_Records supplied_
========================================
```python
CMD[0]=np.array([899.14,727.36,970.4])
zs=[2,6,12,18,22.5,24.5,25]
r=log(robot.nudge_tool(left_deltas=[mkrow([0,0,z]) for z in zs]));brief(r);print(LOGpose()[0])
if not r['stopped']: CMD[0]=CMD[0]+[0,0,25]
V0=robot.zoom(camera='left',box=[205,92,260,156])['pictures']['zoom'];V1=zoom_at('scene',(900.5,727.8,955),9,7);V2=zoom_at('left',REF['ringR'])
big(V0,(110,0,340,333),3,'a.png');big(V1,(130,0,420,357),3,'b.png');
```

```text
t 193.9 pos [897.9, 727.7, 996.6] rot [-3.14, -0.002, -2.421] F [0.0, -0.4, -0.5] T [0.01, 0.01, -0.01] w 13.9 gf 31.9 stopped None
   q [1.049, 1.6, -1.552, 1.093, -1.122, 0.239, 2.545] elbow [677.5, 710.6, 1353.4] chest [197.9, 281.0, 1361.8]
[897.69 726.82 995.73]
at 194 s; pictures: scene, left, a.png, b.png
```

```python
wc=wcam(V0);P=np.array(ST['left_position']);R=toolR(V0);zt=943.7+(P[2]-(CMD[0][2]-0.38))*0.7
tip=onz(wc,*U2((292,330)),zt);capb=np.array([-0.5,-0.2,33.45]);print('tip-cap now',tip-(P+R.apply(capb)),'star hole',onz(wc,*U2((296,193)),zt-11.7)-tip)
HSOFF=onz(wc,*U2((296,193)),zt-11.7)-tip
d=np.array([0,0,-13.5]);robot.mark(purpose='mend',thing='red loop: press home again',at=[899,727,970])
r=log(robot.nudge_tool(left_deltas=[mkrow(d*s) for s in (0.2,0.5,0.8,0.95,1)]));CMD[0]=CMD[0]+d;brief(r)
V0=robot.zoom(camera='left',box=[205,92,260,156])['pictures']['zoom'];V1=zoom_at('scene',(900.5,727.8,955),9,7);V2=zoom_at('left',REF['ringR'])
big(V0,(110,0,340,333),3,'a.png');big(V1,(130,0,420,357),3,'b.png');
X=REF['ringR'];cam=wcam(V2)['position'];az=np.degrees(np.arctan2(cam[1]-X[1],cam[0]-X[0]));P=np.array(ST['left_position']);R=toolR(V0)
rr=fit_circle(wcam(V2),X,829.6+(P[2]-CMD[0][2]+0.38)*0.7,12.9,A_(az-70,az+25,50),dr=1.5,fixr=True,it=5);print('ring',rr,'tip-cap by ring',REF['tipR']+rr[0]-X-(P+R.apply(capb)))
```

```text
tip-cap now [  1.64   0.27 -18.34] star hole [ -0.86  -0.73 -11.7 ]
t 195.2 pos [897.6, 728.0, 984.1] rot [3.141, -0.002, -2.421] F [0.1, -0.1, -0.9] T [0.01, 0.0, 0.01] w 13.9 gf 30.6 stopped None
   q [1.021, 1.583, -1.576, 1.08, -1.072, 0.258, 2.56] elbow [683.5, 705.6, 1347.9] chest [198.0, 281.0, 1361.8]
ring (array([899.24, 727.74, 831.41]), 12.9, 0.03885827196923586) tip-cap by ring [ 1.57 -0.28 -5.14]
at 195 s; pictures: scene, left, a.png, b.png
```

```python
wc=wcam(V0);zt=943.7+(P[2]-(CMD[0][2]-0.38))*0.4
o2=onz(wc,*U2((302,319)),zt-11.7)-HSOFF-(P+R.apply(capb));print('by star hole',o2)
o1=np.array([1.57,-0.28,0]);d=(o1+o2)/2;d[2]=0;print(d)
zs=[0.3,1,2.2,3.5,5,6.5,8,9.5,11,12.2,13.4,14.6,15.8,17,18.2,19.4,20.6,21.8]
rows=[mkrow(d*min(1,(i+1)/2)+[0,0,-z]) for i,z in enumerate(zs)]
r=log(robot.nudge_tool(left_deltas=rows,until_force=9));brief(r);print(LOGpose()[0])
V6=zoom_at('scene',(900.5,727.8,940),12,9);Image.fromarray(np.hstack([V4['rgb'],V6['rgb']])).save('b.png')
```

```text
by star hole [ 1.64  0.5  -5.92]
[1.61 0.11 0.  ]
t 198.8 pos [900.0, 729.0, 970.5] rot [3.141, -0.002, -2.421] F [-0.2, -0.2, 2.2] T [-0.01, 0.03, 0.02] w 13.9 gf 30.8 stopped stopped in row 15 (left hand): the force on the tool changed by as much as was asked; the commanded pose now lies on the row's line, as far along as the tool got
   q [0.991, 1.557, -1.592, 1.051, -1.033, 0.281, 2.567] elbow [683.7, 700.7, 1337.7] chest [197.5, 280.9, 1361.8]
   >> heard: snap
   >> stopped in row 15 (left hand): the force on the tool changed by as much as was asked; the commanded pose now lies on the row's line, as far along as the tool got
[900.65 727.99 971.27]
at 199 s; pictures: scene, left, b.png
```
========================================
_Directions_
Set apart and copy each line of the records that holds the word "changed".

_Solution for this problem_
t 198.8 pos [900.0, 729.0, 970.5] rot [3.141, -0.002, -2.421] F [-0.2, -0.2, 2.2] T [-0.01, 0.03, 0.02] w 13.9 gf 30.8 stopped stopped in row 15 (left hand): the force on the tool changed by as much as was asked; the commanded pose now lies on the row's line, as far along as the tool got
   >> stopped in row 15 (left hand): the force on the tool changed by as much as was asked; the commanded pose now lies on the row's line, as far along as the tool got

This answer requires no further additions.